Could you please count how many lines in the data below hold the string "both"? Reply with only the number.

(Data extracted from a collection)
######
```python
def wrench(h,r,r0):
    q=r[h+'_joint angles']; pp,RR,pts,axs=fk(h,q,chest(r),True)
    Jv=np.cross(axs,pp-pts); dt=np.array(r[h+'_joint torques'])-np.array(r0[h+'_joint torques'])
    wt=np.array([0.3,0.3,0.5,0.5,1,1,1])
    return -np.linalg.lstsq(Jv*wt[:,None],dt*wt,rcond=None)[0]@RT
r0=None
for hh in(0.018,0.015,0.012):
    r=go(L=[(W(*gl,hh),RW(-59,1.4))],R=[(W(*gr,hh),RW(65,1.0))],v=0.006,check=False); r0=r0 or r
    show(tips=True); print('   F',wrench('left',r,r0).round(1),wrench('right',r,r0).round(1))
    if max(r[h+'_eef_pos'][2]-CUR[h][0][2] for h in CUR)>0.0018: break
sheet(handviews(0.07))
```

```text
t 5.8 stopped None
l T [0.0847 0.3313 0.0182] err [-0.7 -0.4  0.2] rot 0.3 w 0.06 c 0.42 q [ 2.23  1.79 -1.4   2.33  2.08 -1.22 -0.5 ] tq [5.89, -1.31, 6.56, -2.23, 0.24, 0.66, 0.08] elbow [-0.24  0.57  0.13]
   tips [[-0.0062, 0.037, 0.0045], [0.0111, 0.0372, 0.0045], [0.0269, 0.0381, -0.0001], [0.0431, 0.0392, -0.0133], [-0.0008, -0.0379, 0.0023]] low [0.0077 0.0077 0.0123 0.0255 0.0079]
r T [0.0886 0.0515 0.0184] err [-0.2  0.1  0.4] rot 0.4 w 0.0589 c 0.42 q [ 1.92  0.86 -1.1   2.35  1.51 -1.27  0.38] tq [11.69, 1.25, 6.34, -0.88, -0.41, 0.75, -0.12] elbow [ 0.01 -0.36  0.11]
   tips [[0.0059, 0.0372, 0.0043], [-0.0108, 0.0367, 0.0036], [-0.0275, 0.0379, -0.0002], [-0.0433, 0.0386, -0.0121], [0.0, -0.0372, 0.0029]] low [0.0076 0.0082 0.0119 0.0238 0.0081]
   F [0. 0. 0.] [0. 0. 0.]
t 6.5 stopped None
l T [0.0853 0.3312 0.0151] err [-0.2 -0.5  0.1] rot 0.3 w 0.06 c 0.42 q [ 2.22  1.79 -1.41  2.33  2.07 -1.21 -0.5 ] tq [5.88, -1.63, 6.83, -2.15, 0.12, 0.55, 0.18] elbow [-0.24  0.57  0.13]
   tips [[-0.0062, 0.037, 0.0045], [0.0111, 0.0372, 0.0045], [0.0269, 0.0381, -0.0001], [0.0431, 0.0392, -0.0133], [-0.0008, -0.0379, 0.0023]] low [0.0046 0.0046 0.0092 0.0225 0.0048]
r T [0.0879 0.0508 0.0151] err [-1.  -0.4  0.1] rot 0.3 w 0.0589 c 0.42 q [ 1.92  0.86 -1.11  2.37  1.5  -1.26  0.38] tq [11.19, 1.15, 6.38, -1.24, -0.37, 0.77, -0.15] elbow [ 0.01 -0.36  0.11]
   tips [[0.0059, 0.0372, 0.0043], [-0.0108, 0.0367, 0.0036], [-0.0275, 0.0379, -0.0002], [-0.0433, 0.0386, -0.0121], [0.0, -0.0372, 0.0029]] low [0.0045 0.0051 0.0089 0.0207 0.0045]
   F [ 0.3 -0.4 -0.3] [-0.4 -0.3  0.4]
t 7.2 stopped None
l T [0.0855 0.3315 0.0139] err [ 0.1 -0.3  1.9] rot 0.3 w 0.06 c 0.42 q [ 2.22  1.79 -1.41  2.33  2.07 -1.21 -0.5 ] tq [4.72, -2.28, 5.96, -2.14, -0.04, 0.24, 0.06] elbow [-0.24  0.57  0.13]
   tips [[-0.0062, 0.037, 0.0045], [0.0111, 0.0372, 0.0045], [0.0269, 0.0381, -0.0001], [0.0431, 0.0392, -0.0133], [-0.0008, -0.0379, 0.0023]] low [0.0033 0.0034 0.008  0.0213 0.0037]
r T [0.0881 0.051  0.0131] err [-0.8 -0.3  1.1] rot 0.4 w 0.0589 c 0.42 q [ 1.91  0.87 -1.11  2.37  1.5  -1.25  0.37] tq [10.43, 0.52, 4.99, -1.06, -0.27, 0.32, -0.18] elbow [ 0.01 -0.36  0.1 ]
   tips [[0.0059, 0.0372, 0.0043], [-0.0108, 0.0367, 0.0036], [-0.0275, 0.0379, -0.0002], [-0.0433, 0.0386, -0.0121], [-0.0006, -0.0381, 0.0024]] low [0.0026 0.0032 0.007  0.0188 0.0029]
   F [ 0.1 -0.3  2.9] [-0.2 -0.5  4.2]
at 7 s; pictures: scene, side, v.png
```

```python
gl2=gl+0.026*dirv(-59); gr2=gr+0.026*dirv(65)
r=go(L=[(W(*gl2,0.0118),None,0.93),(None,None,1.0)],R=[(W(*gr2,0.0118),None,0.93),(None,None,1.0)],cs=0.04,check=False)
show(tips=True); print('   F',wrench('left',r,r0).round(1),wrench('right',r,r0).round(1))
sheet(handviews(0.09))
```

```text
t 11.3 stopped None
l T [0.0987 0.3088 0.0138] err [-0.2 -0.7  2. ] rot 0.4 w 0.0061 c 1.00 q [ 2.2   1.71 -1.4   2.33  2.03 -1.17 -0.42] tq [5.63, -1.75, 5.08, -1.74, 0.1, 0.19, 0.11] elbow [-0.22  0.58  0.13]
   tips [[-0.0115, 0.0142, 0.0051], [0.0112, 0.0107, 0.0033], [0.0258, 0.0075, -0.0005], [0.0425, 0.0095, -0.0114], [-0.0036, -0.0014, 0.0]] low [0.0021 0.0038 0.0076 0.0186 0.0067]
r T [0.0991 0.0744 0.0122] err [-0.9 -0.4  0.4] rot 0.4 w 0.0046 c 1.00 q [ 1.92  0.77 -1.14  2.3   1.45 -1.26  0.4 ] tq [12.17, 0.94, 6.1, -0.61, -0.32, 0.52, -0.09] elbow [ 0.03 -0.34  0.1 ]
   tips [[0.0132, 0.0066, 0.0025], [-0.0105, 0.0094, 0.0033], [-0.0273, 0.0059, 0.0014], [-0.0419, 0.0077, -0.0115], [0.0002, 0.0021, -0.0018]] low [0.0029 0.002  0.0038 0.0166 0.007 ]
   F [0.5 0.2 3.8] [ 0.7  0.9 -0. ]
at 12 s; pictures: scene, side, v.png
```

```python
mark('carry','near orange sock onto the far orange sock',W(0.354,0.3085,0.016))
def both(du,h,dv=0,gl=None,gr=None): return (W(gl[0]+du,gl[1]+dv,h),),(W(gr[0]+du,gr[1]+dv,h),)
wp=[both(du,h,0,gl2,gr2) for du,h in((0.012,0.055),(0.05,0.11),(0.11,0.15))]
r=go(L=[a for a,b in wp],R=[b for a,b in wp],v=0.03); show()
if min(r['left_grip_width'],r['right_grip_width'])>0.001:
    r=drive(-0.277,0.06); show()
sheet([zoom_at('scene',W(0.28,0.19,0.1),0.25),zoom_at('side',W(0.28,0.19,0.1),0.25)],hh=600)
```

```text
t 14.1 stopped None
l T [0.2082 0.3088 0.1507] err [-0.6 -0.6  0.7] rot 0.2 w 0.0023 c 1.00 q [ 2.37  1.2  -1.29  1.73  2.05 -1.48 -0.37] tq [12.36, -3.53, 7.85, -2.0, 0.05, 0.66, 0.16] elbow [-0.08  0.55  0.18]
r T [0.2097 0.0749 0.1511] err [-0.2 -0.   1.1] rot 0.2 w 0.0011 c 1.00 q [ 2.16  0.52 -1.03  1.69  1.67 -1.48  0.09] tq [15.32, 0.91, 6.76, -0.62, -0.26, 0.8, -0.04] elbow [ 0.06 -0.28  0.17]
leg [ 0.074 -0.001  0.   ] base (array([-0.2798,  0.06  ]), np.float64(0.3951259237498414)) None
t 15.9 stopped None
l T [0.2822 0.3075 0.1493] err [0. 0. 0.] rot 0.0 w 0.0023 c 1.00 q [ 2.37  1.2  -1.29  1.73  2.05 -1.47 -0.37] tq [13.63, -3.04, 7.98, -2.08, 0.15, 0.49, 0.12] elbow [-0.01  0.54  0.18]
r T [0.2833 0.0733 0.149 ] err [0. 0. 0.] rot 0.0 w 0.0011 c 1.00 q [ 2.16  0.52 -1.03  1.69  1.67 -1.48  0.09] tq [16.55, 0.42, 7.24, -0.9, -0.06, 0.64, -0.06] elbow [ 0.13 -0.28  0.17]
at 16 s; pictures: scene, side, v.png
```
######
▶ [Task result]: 2